如此响亮,如此诱人,如此成熟,如此静谧,如此地充满希望。可为何每天这不定时的短短数分钟,我像是跨越了地狱之门,一路下沉,最终跪在了路西法的面前。可是周国平又说:孤独源于爱,无爱的人不会孤独分寸感是成熟的爱的标志,它懂得遵守人与人之间必要的距离生命纯属偶然,所以每个生命都要依恋另一个生命,相依为命,结伴而行…” 我如此深刻地了解到,这语言存在着一种魔力,将我从路西法的面前拉出来,向我指明天堂的方向,但却不肯像Virgil一般与我同行。它是如圣经一般的存在,列出了生存的苦难,附了目标,只要达成这些目标便能排除苦难,获得幸福。我放下这本书,几天后回想起来,所残留的是当时产生感悟的心情,而他讲了什么,如何实践,却忘的一干二净。可哲学不就是如此吗,创造出自己所观察的世界,因此可以在其中遨游,无所谓他人的眼光。当然,这前提是自己要完完全全地相信肉眼所见的世界就是这世界的本质,具有无可争议的唯一性。不过,难道不是我将这本书看得太重了吗?本是随笔集,若是将其当作圣经一般批判,反而是苦了作者。

可无论如何,若是没有遇见《人生哲思录》,我恐怕就压着头,上浮三寸,却又立即下沉五寸。这样一来一回,自己就将沉入海底了。在这个时候,大概念还是有用的。

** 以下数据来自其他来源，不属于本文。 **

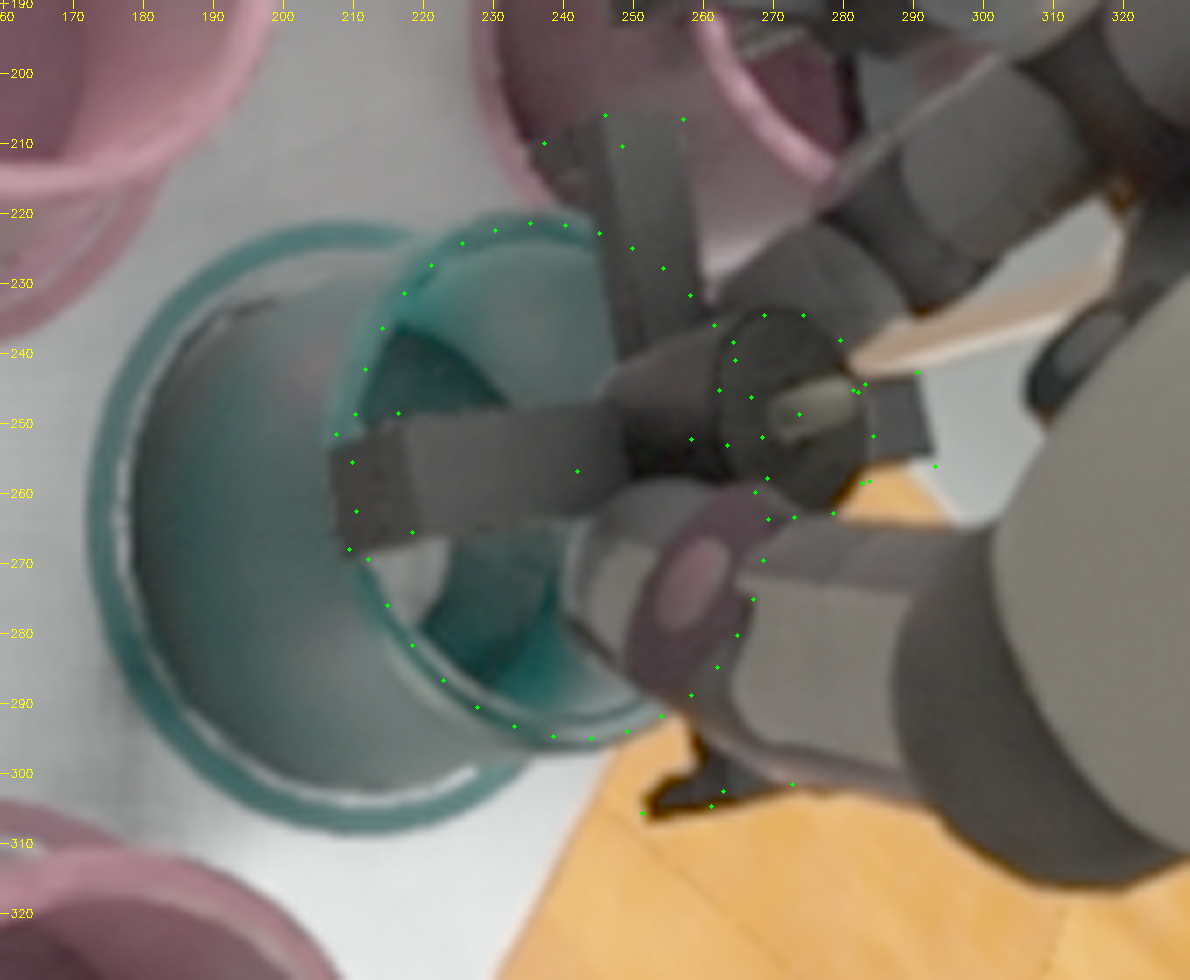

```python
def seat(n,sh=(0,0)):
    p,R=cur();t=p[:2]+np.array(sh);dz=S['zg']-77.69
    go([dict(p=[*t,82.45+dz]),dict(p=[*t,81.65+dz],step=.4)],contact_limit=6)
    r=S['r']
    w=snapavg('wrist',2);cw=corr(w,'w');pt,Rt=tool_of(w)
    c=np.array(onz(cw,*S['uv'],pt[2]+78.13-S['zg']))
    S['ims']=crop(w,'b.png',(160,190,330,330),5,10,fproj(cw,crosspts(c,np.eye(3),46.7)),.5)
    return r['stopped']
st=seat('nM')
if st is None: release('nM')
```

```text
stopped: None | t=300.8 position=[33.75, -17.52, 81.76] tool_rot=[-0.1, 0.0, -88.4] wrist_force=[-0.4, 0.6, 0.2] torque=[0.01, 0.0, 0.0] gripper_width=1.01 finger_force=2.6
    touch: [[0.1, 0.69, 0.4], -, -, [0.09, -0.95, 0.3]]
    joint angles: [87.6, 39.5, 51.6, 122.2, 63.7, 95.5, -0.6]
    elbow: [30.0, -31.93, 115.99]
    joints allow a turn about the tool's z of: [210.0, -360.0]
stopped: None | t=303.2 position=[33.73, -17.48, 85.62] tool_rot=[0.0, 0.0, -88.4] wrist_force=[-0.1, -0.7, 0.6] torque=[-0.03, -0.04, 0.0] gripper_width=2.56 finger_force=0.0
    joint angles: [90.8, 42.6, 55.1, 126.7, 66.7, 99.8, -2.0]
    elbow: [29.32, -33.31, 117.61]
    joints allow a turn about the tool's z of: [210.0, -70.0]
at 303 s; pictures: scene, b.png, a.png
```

就在前天,我看完了《活着》。这本书是向别人借来的,翻到最后,一张褪了色的收据掉了出来。上面除了条纹码,还有一些依稀看得清楚的数字。04292014-11-2822:21:3857.00。它已经过了六年的岁月,我有感而发,将其记录在了随机本上:收据褪了色,我只认得清还留有数字的部分。也许再过些时日,数字也认不清了。于是我将这张收据记录下来,赋予其新的生命。这生命,不再是属于收银员的,也不再只是属于其拥有者的。我将其镌刻在脑海中,与这新生命共同生存下去。

因孤独难忍所以有感而发,结果到了最后还是从但丁的地狱中逃了出来。我不知我身处天堂,亦或是地狱门前,反正我是逃出来了。不,或许也并非如此。我是将地狱的砖一个一个卸下来砌成了桥,才得以跨过面前的这道鸿沟的。我并不是落荒而逃,而是堂堂正正地走出来的。我没有篡改记忆,偏移情绪,而是两眼直勾勾地看向我的孤独。这前半部分,是我被吓的手足无措,嘴里骂骂咧咧。后半部分便是如我所讲的一般,砌了桥信步走出来的。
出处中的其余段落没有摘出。